Agama dan spiritualisme yang tumbuh dari budaya lokal memiliki peran unik dan khas yang tak hanya bersifat religius, tetapi juga berfungsi sosial dan kultural bagi komunitas yang menghayatinya. 

Dalam konteks ini, agama lokal sering kali menghadirkan pengalaman yang berakar pada tradisi dan praktik yang berbeda dengan agama-agama mayor, yang menimbulkan pertanyaan tentang relevansi dan signifikansi ritual-ritual tersebut di dunia modern. 

Salah satu tantangan utama bagi agama-agama lokal adalah bagaimana mereka dapat menghadapi absurditas atau ketidakjelasan yang sering kali dianggap mengiringi ritual-ritual yang tidak selalu selaras dengan nilai-nilai agama mayor.

Namun, terlepas dari perbedaan ini, ritual-ritual budaya lokal sering memiliki kontribusi yang signifikan dalam membangun relasi yang lebih mendalam dengan Sang Ilahi serta memperbaiki kualitas hidup masyarakat. 

Ritual-ritual seperti Rai Fohon, yang melibatkan persembahan hasil panen sebagai ungkapan syukur kepada Yang Ilahi, tidak hanya memiliki fungsi spiritual, tetapi juga sosial, dengan mempererat ikatan komunitas dan memperkuat hubungan dengan alam.

Peperangan batin yang terjadi di kalangan individu yang menjalani ritual-ritual ini sering muncul dari ketegangan antara dunia profane - yang bersifat duniawi, tidak teratur, dan sering kacau - dan dunia sakral yang dianggap sebagai manifestasi dari Yang Kudus atau hierophani. 

Menurut Mircea Eliade dalam (Heru 2016: 14), hierophani adalah momen di mana Yang Sakral menampakkan diri dalam dunia yang tidak sempurna ini, membawa keteraturan dan makna di tengah kekacauan manusiawi. 

Ritual-ritual tersebut, meskipun terkadang dianggap sebagai "absurditas" oleh pandangan luar, sebenarnya adalah upaya untuk menghadirkan kembali keteraturan dan kesempurnaan ilahi di tengah perubahan dan ketidakpastian dunia profan.

Dengan demikian, peran agama dan spiritualisme lokal tidak hanya dalam membangun relasi vertikal dengan Yang Transenden, tetapi juga dalam memberikan makna dan keteraturan bagi kehidupan manusia di dunia yang sering kali penuh dengan ketidakpastian. Ritual-ritual yang dilakukan bukan sekadar tindakan simbolis, tetapi sarana untuk menghadirkan kembali kehadiran ilahi yang membawa keseimbangan dan harmoni dalam kehidupan manusia yang terus berubah.

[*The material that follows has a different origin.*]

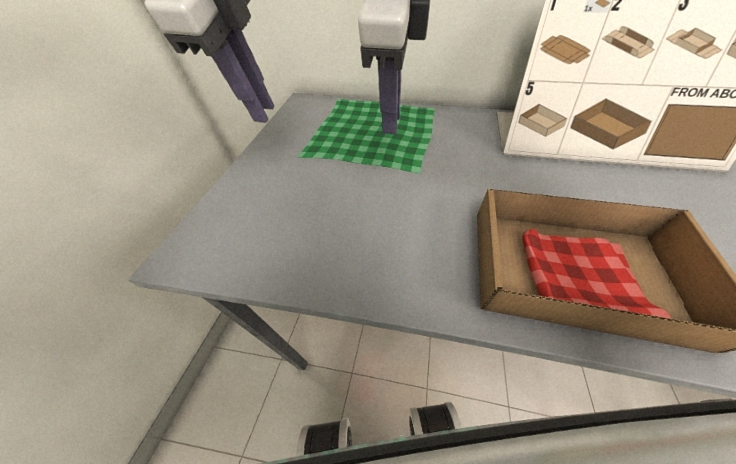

Ritual Rai Fohon merupakan salah satu wujud dari tradisi lokal yang menggambarkan hubungan harmonis antara manusia, alam, dan Tuhan. Dalam ritual ini, alam tidak hanya dilihat sebagai sekadar sumber daya untuk kelangsungan hidup manusia, tetapi juga sebagai perwujudan dari kekuatan ilahi, sebuah simbol dari Tuhan yang memberikan kehidupan. Konsep ini mencerminkan pandangan kosmologis yang mendalam, di mana alam dilihat sebagai entitas yang sakral, "ibu" yang melahirkan dan memelihara kehidupan.

Melalui persembahan hasil panen dalam Rai Fohon, masyarakat Suku Matabesi di Belu, Atambua, menunjukkan rasa syukur mereka atas keberlimpahan yang telah mereka terima selama masa bercocok tanam. 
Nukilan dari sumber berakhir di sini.